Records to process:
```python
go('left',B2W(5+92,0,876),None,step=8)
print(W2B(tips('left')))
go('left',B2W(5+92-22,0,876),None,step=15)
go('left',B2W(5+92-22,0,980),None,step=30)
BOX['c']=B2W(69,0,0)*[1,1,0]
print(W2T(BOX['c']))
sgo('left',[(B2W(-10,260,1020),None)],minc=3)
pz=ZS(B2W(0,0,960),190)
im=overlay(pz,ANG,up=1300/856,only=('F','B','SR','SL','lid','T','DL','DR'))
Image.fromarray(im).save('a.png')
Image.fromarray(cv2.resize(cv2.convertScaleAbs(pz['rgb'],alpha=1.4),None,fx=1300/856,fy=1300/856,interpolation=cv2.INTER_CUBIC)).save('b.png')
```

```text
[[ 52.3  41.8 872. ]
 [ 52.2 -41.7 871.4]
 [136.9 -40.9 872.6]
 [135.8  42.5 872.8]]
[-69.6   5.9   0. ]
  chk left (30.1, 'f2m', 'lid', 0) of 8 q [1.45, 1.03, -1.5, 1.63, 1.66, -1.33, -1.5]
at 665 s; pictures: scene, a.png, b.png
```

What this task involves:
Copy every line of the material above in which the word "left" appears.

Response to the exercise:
go('left',B2W(5+92,0,876),None,step=8)
print(W2B(tips('left')))
go('left',B2W(5+92-22,0,876),None,step=15)
go('left',B2W(5+92-22,0,980),None,step=30)
sgo('left',[(B2W(-10,260,1020),None)],minc=3)
  chk left (30.1, 'f2m', 'lid', 0) of 8 q [1.45, 1.03, -1.5, 1.63, 1.66, -1.33, -1.5]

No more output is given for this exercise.